By far the most durable, the most exalted, and the most effective kind of appeal, is that which is made in a poetic form, especially if that form be vague and symbolic in its character. Nothing is risked and everything is gained by this method, upon which have been founded so many reputations and so many considerable fortunes. The student cannot be too strongly urged to abandon the regular and daily task of set columns—signed or unsigned—for the occasional Flash of Verse if he desire to provoke great wars and to increase his income.

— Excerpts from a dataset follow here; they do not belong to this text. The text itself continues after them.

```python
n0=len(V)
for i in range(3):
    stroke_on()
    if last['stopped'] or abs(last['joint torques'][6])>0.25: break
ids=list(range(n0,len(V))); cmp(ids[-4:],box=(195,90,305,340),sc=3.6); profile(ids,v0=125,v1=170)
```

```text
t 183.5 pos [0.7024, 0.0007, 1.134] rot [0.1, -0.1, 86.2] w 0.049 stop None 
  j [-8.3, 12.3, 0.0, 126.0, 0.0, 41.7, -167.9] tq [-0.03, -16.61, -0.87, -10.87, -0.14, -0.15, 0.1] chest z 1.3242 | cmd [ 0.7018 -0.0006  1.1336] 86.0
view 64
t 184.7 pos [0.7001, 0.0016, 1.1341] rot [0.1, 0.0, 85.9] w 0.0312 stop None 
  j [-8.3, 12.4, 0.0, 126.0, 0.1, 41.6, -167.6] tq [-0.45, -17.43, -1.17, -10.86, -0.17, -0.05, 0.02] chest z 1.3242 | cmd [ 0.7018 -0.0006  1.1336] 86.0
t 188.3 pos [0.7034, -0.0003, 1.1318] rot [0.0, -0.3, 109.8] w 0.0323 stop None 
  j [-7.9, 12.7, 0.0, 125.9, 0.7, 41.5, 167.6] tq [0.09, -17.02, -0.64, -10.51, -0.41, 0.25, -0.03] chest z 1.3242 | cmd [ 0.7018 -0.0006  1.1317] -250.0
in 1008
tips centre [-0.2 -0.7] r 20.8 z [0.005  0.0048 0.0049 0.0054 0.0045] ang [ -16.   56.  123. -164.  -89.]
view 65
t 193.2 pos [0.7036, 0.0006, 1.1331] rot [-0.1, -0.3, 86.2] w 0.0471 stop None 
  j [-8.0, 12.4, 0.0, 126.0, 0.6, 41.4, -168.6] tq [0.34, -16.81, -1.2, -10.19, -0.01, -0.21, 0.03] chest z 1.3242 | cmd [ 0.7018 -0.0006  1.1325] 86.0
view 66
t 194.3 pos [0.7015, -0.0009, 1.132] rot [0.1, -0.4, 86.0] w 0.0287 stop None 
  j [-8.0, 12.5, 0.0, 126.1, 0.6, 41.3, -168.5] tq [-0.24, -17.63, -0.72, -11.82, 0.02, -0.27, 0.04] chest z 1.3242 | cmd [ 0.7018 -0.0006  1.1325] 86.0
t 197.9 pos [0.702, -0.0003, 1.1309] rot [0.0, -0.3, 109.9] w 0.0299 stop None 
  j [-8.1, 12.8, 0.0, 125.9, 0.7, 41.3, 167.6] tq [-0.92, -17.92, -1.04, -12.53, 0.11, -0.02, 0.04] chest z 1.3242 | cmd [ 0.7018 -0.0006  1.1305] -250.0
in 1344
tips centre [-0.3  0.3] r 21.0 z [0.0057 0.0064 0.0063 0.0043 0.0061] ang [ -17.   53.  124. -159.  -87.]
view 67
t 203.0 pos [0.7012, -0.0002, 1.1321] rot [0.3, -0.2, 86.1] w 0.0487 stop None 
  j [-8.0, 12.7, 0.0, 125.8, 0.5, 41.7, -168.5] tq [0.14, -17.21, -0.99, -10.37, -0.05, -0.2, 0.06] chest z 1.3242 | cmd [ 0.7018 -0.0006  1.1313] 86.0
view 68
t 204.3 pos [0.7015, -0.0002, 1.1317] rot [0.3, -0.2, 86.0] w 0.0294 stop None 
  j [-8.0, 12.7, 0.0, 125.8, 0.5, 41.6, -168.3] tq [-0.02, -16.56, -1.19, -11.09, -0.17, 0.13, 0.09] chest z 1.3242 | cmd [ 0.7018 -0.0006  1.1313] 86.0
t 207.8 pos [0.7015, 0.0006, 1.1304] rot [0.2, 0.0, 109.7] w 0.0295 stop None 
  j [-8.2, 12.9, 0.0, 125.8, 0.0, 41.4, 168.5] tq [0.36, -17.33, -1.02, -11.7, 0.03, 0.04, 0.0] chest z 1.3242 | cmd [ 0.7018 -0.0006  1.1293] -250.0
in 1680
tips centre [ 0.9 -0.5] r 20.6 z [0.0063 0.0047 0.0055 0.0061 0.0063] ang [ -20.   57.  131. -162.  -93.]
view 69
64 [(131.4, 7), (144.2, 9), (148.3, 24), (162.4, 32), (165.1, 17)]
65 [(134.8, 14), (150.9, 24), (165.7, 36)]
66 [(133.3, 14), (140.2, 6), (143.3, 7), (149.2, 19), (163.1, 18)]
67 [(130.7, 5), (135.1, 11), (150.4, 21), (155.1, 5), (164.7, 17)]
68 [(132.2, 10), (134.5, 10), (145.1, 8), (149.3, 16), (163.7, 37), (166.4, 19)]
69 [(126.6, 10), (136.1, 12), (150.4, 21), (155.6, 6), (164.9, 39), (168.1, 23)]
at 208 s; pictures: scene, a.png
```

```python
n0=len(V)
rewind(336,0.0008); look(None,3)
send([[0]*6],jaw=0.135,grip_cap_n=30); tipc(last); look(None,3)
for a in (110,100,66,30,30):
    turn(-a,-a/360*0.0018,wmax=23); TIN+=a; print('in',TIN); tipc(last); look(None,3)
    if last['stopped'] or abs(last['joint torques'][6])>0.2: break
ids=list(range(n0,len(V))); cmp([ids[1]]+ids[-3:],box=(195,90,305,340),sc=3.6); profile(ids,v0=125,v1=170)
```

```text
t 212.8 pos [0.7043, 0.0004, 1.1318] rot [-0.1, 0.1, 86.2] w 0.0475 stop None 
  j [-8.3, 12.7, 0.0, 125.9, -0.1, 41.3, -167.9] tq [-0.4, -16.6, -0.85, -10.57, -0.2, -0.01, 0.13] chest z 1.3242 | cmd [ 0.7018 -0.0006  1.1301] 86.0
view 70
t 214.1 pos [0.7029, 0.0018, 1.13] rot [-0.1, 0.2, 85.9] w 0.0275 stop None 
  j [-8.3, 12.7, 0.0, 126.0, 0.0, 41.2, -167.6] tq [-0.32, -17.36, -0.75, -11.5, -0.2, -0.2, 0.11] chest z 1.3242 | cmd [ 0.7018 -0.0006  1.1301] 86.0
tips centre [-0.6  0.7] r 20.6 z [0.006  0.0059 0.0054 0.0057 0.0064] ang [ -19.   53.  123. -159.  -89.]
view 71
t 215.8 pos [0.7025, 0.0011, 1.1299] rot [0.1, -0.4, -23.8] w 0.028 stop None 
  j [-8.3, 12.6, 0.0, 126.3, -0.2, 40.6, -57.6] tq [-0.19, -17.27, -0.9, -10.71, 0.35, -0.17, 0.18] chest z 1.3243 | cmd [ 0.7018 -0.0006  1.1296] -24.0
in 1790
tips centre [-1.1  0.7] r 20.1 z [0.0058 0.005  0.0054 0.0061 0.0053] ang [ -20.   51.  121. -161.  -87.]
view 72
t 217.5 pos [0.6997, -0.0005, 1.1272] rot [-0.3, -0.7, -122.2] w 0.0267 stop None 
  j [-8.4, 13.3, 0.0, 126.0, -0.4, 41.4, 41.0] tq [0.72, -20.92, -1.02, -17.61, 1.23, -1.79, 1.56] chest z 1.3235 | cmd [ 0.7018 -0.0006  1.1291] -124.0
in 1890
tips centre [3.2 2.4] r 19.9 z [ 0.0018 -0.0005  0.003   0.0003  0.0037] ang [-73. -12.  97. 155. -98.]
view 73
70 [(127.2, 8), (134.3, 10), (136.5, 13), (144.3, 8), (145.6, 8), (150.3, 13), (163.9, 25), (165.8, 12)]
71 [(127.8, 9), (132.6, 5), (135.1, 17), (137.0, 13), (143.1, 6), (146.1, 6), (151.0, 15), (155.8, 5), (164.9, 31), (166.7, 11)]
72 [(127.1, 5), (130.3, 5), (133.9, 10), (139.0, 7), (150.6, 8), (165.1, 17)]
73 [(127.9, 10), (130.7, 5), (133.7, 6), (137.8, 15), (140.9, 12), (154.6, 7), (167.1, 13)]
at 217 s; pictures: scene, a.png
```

It may not always succeed, but the proportion of failures is very small, and at the worst it is but a moment’s energy wasted.
“We are sick” says one of the most famous among those who have adopted this method, “We are sick”—he is speaking not only of himself but of others—“We are sick for a stave of the song that our fathers sang.” Turn, therefore, to the dead—who are no longer alive, and with whom no quarrel is to be feared. Make them reappear and lend weight to your contention. Their fame is achieved, and may very possibly support your own. This kind of writing introduces all the elements that most profoundly affect the public: it is mysterious, it is vague, it is authoritative; it is also eminently literary, and I can recall no first-class political appeal of the last fifteen years which has not been cast more or less upon these lines.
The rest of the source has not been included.